Историю недавней жизни Бонасье рассказал мне Миша Бидниченко, единственный (пока) членкор из наших однокурсников. Я не торопился рассказывать её другим, сам не зная почему.
Наш Бонасье оказался очень удачливым в девяностые — наверное, потому, что не имел амбиций.
Не было у него гонора, а то бы он уже уехал.
Он стал заместителем директора института, и ему уже прочили директорское кресло.
Институт был, конечно, маленький, многие ушли в чистую медицину и федеральные центры, но Бонасье делал своё дело, каждый день выходя на бой с нищетой своей конторы и отчаянием сотрудников.
Мы не слышали о нём оттого, что Бонасье не держался за свое имя и не пытался прославиться. Свои статьи ему писать было некогда, а чужие он не подписывал. Не из благородства, как я понимаю, а из какого-то старообрядческого противостояния миру.
Работал Бонасье понемногу, понемногу повышаясь в чинах, пока, незадолго до встречи однокурсников, приключились, как пишут в романах, некоторые новые обстоятельства.
Объявился человек, что, лихо жонглируя словами, предлагал новые методики работы с болезнями мозга.
Вёл он и политическую жизнь — по крайней мере, я видел его на предвыборных плакатах какой-то партии.
Он был самоуверен и прекрасен в своей самоуверенности, этот человек. Я видел его в телевизоре на фоне стен его знаменитой дачи-лаборатории в Подмосковье. Стены были высоки и выложены итальянским камнем, а хозяин красовался шейным платком в тон обстановке.
К себе на дачу он позвал академиков и академических начальников.
Там было несколько директоров институтов, принимавших решения.
По должности поехал и Бонасье — директор его института давно уже ничем не управлял, оставив на хозяйстве нашего Бонасье.
Я несколько раз представлял себе, как он едет (с него сталось бы на эту помпезную дачу на электричке). Вот наш Бонасье едет, мелькают за окном сосны, а он двигается навстречу неприятностям.
Изобретатель в шейном платке показывал гостям фокусы из школьных времён.
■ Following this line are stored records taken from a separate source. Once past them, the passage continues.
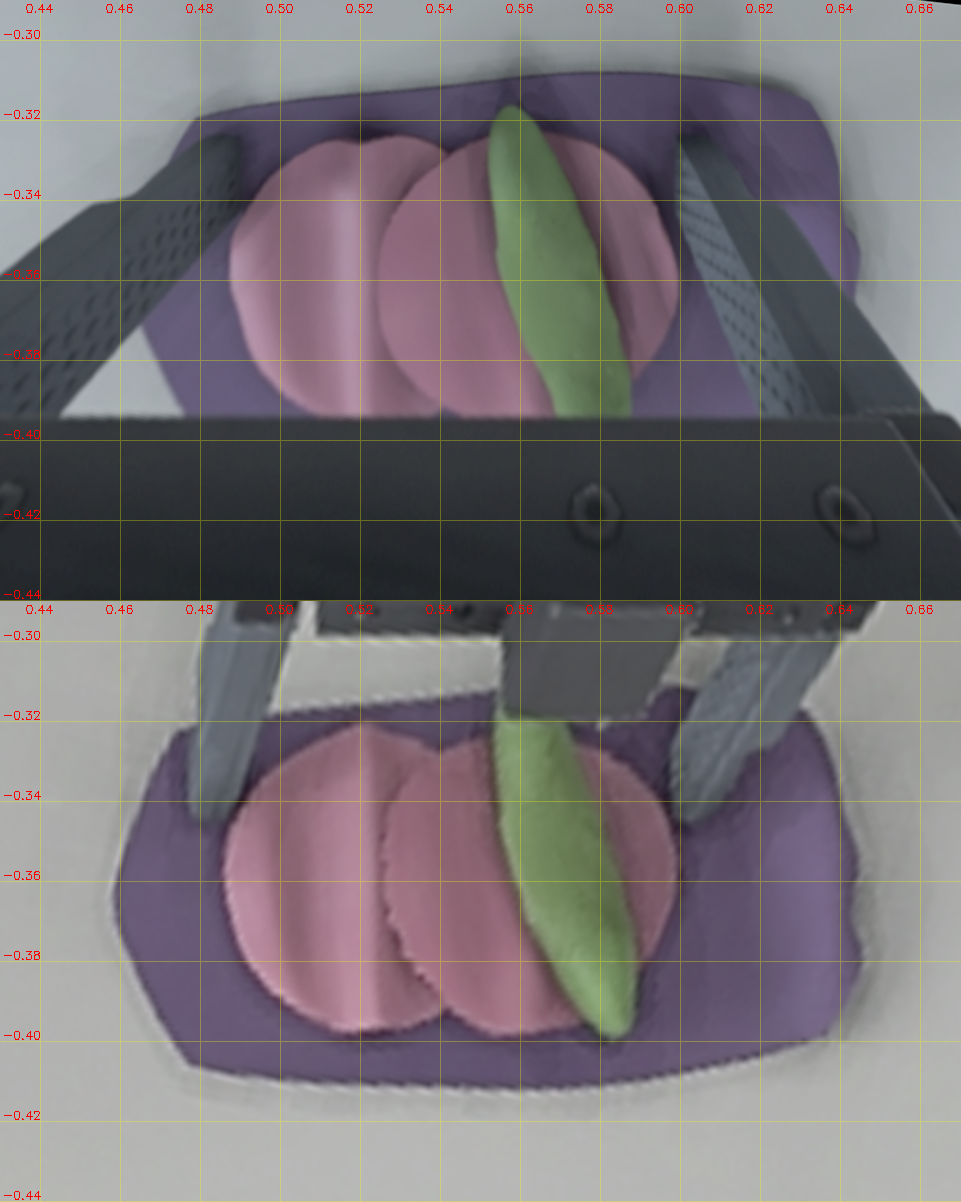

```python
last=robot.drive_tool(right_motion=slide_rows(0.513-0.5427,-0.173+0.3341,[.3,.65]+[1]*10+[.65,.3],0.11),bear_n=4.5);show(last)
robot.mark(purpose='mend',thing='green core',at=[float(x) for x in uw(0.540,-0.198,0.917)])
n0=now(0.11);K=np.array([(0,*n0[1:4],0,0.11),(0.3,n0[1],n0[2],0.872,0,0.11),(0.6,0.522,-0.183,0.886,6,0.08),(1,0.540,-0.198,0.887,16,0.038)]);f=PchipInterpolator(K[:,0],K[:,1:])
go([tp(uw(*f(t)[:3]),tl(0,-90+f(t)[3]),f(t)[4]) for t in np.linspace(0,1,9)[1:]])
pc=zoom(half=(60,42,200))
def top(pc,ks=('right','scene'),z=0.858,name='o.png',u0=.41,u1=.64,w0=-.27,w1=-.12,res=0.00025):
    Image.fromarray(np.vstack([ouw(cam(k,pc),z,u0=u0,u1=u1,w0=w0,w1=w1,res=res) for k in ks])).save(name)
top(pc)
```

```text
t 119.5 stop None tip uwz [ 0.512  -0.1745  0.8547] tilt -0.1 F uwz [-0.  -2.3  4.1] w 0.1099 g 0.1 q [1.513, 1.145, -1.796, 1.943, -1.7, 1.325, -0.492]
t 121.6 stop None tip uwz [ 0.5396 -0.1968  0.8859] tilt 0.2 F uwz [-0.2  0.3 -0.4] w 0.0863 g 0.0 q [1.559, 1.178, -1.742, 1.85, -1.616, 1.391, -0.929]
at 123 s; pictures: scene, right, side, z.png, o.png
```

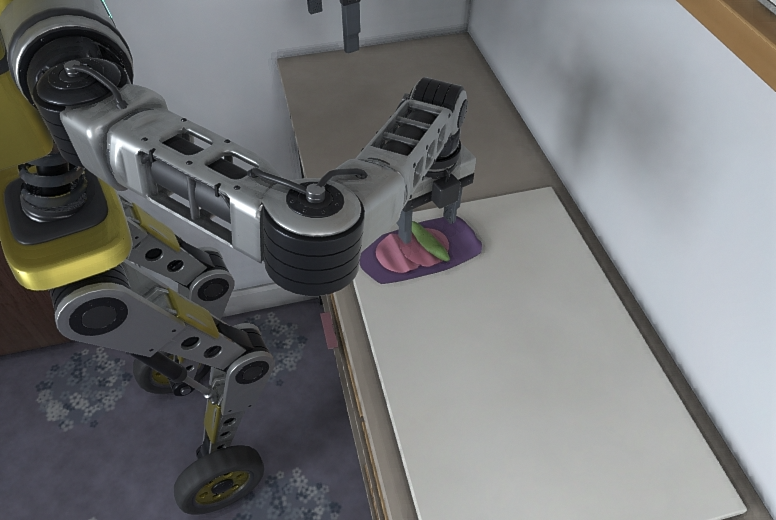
Академики добросовестно прикладывали ладони к медным пластинам прибора и смотрели красивые линии, бегущие по экрану (ещё в школе я видел этот же опыт с некрасивыми старыми проводами и омметром посередине).
Вокруг суетился человек с телекамерой, потом даже оказалось, что камер было несколько.
При этом все знали, что патенты человек в шейном платке оформляет на двоих — на себя и ещё одного человека власти. Они и не скрывали этого и фотографировались вместе — сухощавый изобретатель в шейном платке и обаятельный толстый политик, похожий на гнома.
И я, находясь по другую сторону экрана, понимал, что академикам, может, и не давали никаких обещаний и ни чем не угрожали. Но никто из них даже не пошутил. Ведь всем известно, как непросто шутить с большими начальниками в нашей стране. Сначала тебе становится легко и приятно, а потом — холодно и мокро.
И что тут выбрать?
За академиками стояли их институты, и не все эти институты могли выжить сами по себе. Всюду была игра и тонкая дипломатия.
Академики отмалчивались, разводили руками, выдавливали из себя междометия. Их путь в науке был долог, они умели играть в аппаратные игры, они были дипломатами, да и другие старики со старухами, взятые заложниками, незримо присутствовали на даче изобретателя.
Но когда дело дошло до Бонасье, всё изменилось. Что-то щёлкнуло в голове нашего друга, и он брезгливо произнёс слово «надувательство». Бонасье был тоже не лыком шит, и видно было, что выбор, простой как щелчок тумблера, он сделал не прямо перед камерой, а немного раньше.
Видимо за несколько минут он сложил в уме короткую речь, догадываясь, что её всё равно обрежут в телевизоре.
Он говорил коротко и почти вежливо, да всё же успел сказать, что король голый.
Король голый, — прошелестело в соснах над дачей, король голый, — эхом рикошетило от стен пародийной лаборатории человека в шейном платке, король голый, — с облегчением кивали головами академики.
Король был голый, и об этом было сказано.
Но цена оказалась высока — Бонасье сняли с должности, и он проснулся на следующий день в бессрочном отпуске.
Я несколько раз возвращался к этому случаю. Бонасье не был не то, что героем, он был последовательно антигероичен. Он был некрасив, и вряд ли какая аспирантка упала б в его объятья (в кинематографе это бывает — молодой учёный проигрывает бой, но не проигрывает битву, но молодая подруга склоняет голову ему на плечо).